Cerró la puerta con llave detrás de mí y de un solo movimiento me empujó contra la puerta, besándome con una furia que me dejó sin aliento. Su barba me raspaba la cara, sus manos ya estaban bajo mi blusa, apretando mis tetas ufffffff rico y con una necesidad que me hizo gemir. «He pasado dos semanas soñando con este culo,» murmuró contra mi boca, y sus dedos empezaron a bajar mi jeans y mi tanga hasta los tobillos.
«Espera…» traté de protestar, pero era una queja débil, porque mi cuerpo ya le pertenecía por completo.
«Calladita,» ordenó, y me dio la vuelta, obligándome a agarrarme al respaldo de la silla dental. La espalda contra su pecho, sentí el duro volumen de su erección presionándome entre las nalgas. Sus manos recorrían mi estómago, mis muslos, para luego separarme las nalgas con sus dedos. Escuché el ruido del lubricante que sacó de un cajón, y un momento después, sus dedos fríos y resbaladizos me estaban preparando, abriéndome, jugando con mi culo de una manera que me hizo temblar.
«¿Ves lo que me haces hacer? ¿En mi lugar de trabajo?» susurraba en mi oído, mordisqueándome el lóbulo. «Eres una nena mala. Una nena que necesita que la castiguen.»
Yo no podía más, ya estaba perdida, aaaaaaaahhhshhshhggg gimiendo y empujando mis nalgas contra sus dedos, pidiendo más. Él alineó su polla, enorme y palpitante, en mi huequito. «Shhh, silencio… Que alguien puede oírnos,» dijo, y con una embestida lenta pero implacable, empezó a metérmela entera.
El dolor inicial se transformó en un placer tan intenso y prohibido que creí que me desmayaría. Agarré la silla con todas mis fuerzas, ahogando mis gritos en el antebrazo. Él empezó a moverse, con un ritmo brutal, cada embestida hacía chirriar la silla dental contra el piso. El sonido metálico se mezclaba con sus gruñidos bajos y mis jadeos ahogados. Él me agarraba de las caderas, clavándome sus dedos, marcándome, mientras su polla me abría de una manera que sentía que me partía en dos.
La idea de que alguien, el conserje, otro profesor madrugador, pudiera pasar por el pasillo y oírnos, solo avivaba el fuego. Cada ruido fuera de la habitación me hacía contraer alrededor de él, y él respondía con una maldición ronca y una embestida aún más profunda. «¿Te gusta que te folle el culo donde vienes a aprender?» me preguntó, su voz distorsionada por el deseo.
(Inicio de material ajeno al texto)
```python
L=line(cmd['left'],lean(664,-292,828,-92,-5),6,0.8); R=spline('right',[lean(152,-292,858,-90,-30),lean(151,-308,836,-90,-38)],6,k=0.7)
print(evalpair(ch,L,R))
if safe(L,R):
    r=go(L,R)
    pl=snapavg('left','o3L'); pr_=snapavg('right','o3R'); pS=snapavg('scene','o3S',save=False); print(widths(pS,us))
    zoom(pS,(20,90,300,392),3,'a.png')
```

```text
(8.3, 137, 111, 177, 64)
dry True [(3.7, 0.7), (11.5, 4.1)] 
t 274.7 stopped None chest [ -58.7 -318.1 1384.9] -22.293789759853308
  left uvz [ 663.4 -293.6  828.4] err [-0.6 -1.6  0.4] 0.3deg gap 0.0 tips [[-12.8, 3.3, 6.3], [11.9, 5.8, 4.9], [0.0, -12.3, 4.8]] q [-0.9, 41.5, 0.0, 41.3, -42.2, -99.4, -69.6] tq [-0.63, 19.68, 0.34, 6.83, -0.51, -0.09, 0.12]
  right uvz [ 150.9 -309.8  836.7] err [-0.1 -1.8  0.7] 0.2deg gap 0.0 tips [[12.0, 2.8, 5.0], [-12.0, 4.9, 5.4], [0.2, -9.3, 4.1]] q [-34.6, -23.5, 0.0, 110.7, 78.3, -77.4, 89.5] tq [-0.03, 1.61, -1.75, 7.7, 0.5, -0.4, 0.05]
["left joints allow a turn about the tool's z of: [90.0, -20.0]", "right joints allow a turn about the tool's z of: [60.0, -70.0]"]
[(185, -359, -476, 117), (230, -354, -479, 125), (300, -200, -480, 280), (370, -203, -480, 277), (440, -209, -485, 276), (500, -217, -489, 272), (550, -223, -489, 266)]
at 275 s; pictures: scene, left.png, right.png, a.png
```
Yo solo podía asentir, sin aliento, sintiendo cómo otro orgasmo se construía en mi vientre, más potente que el anterior.
Una de sus manos se deslizó hacia adelante, encontrando mi clítoris sensible y lo frotó con precisión cirujana. Eso fue lo que me terminó de volver loca. Me corrí en silencio, con un espasmo violento que me hizo morder mi propio brazo para no gritar, sintiendo cómo me sacudía alrededor de su verga.
Él no tardó en seguirme. Con un gruñido ahogado que sonó a animal herido, se hundió hasta el fondo y se quedó quieto, derramándose dentro de mí en oleadas calientes que sentí llenarme por completo. Nos quedamos así, jadeando, pegados, tambaleándonos sobre la silla que había sido testigo de todo. El sudor le corría por la sien. Cuando por fin se separó de mí, me giró y me besó con una ternura que contrastaba brutalmente con la fiereza de unos minutos antes. «Tienes que irte,» murmuró, arreglando su bata. «Ahora.»
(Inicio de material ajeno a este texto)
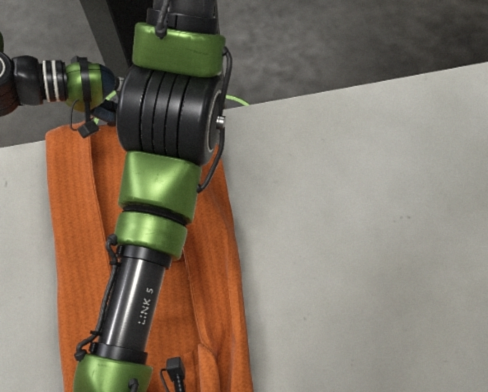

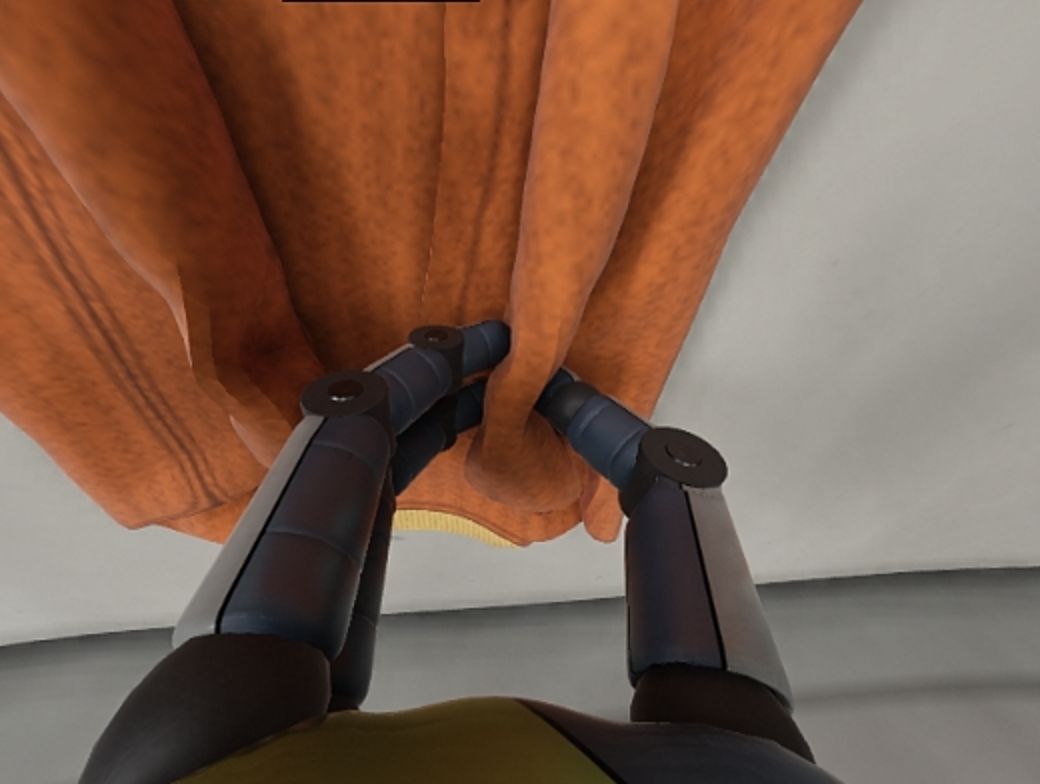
Me vestí con manos temblorosas, sintiendo su semen escaparse por mis piernas, una sensación cruda que me recordaba lo que acabábamos de hacer. Antes de que yo saliera, él me agarró de la muñeca. «Esto no puede volver a pasar,» dijo, pero sus ojos decían exactamente lo contrario…
Yo solo asentí, con una sonrisa tonta, y salí al pasillo desierto, sintiendo que el mundo había cambiado por completo. Mi determinación de llegar virgen al matrimonio seguía ahí, pero ahora tenía un secreto mucho más caliente y complicado que esconder. Y la verdad, ni un poquito me arrepentía.